Служанка вынула голубую шерстяную шаль – такую, какую я бы сама выбрала, – и накинула мне на плечи. Я оцепенело наблюдала, как она открывает платяной шкаф и начинает разбирать чемодан, – под ручкой на нем я увидела вытисненные золотом инициалы «Л. Э.», поблекшие от времени. Все предметы одежды, которые Белла доставала, были совершенно в моем вкусе, словно я самолично их покупала, но все они принадлежали не мне. Мне вдруг пришло в голову, что весь мой собственный гардероб уместился бы в чемодане примерно такого размера.
– Подождите! – спохватилась я. – Я здесь долго не задержусь. Я уеду обратно в Лондон, как только…
Я осеклась; сумбур в голове внезапно улегся, и мысли прояснились. Зачем мне, спрашивается, ждать ответа на телеграмму доктора Стрейкера? Он сказал, что я добровольная пациентка, и независимо от того, с чего и почему меня здесь приняли за Люси Эштон, даже независимо от того, что случилось с моей памятью, – чем раньше я вернусь в Лондон, тем лучше.
– На самом деле, – твердо произнесла я, – я хочу уехать немедленно. Будьте так добры, помогите мне одеться и…
– Мне очень жаль, мисс, но я не могу, без разрешения доктора никак нельзя. – У нее был напевный провинциальный говорок, который при других обстоятельствах я сочла бы приятным для слуха.
– Тогда я сама оденусь. Пожалуйста, сейчас же пойдите разыщите доктора Стрейкера и попросите его распорядиться насчет… – Я собиралась сказать «кеба». – Насчет транспортного средства, чтобы довезти меня до ближайшей железнодорожной станции. Вы же понимаете, – добавила я, слыша предательскую дрожь в своем голосе, – я здесь добровольная пациентка.
– Слушаюсь, мисс, будет сделано. Только прошу вас, мисс, доктор велел вам оставаться в постели.
Белла торопливо вышла, затворив за собой дверь. Я выскользнула из постели, внезапно испугавшись, уж не заперла ли она меня на замок. Но дверь легко отворилась – в обшитый темными панелями коридор, где не было видно ни души, кроме удаляющейся Беллы.
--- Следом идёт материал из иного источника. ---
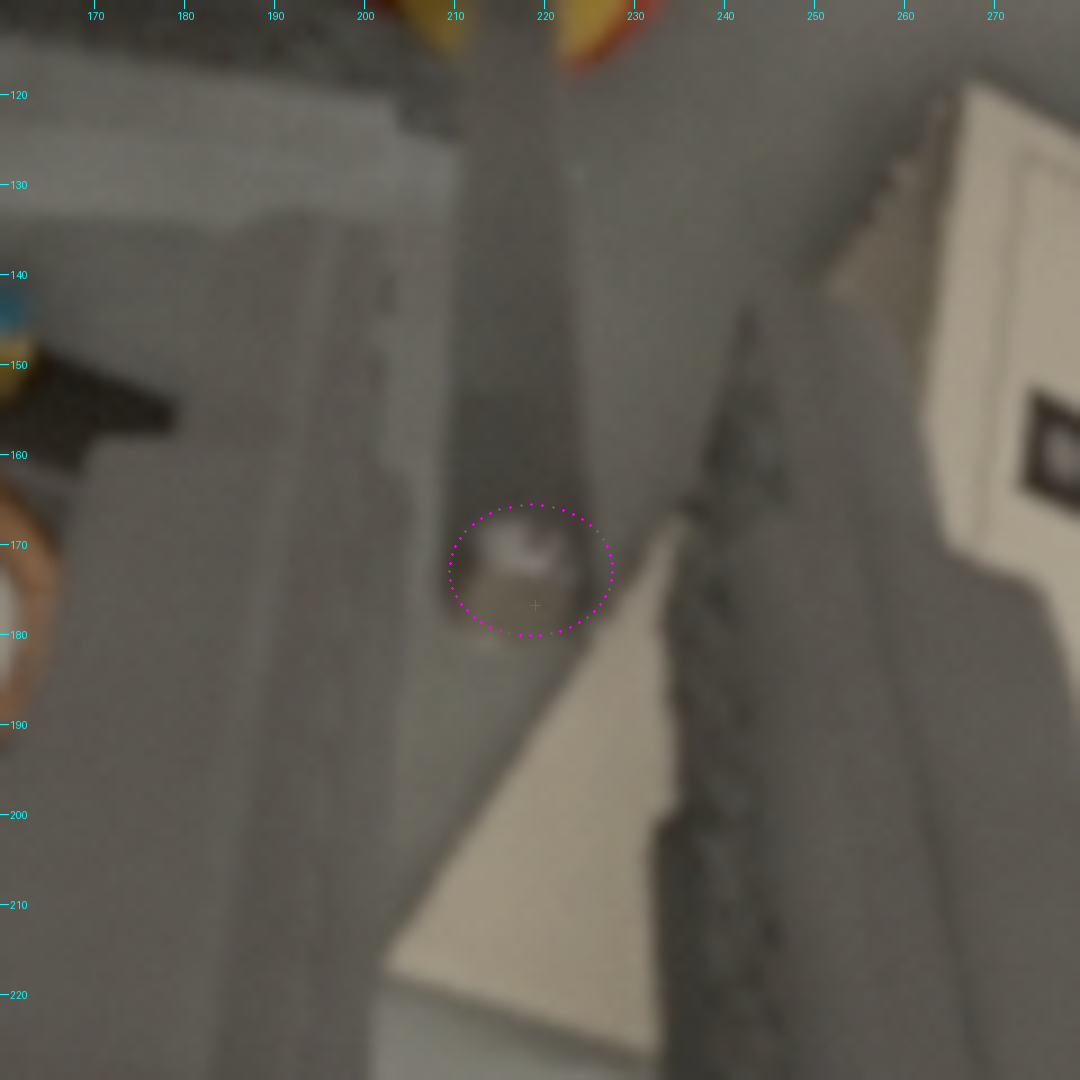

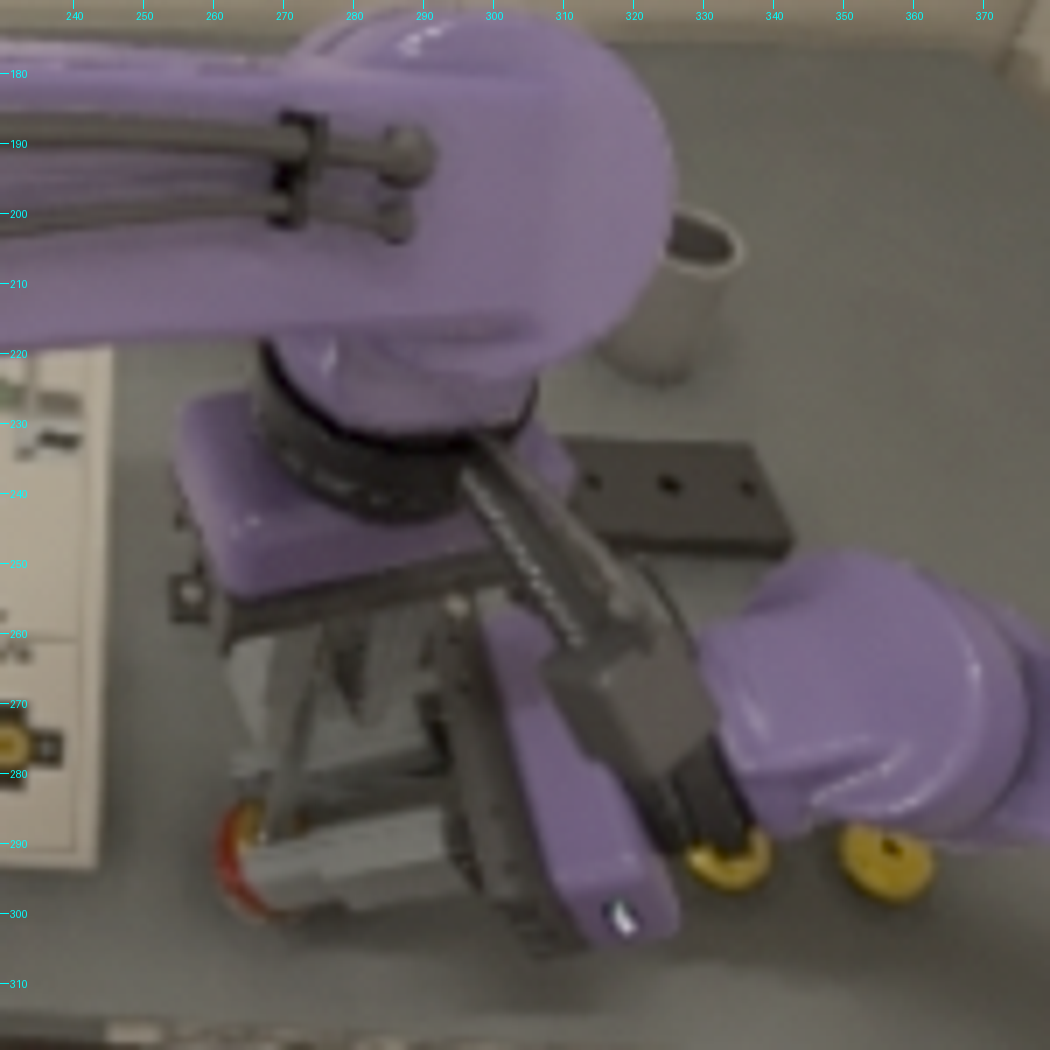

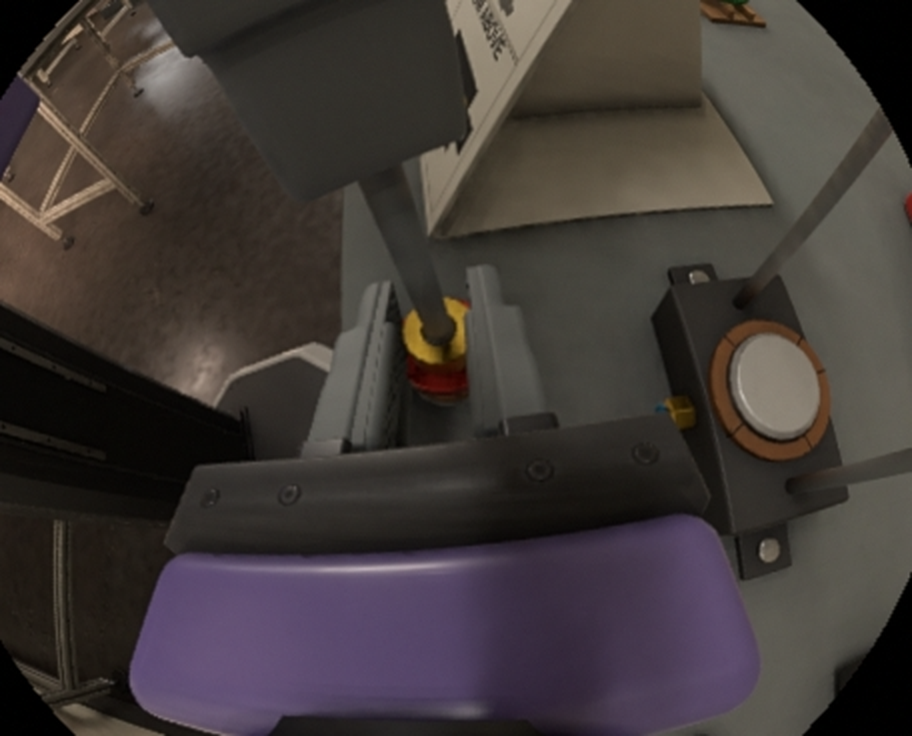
Я закрыла дверь и приблизилась к шкафу. Вкус в одежде у Люси Эштон почти полностью совпадал с моим: она тоже предпочитала артистический стиль; ее голубое дорожное платье из шерсти было копией моего серого, и, когда я приложила его к себе, даже без зеркала стало ясно, что оно мне в самый раз. Даже метки для прачечной в точности походили на мои: маленькие хлопчатые ярлычки, пристеганные к подкладке, с аккуратно вышитыми на них голубыми буковками «Л. Э.». Если бы мне предложили экипироваться для путешествия, я не смогла бы сделать лучшего выбора.
Я снова невольно возвратилась к мысли, что Люси Эштон не иначе мой двойник, а потом опять сообразила, что это никоим образом не объясняет, почему я нахожусь здесь. Я предприняла очередную отчаянную попытку пронизать умственным взором черный провал в памяти, но немного погодя одно обстоятельство вернуло меня к сиюминутной действительности: я вдруг осознала, что в чемодане Люси Эштон нет ни кошелька, ни ювелирных украшений, ни колец, ни денег.
Недоставало там и еще двух вещей (хотя оно и понятно, ведь чемодан-то был не мой): доставшейся мне от матушки броши, с которой я никогда не расставалась, и подаренного тетушкой бювара, где хранился мой дневник, который я вела с шестнадцати лет. Бювар представлял собой портфельчик четвертного формата из мягкой голубой кожи, с двумя золотыми застежками и замочком – ключ от него я всегда носила на серебряной цепочке на шее, но сейчас его при мне не было.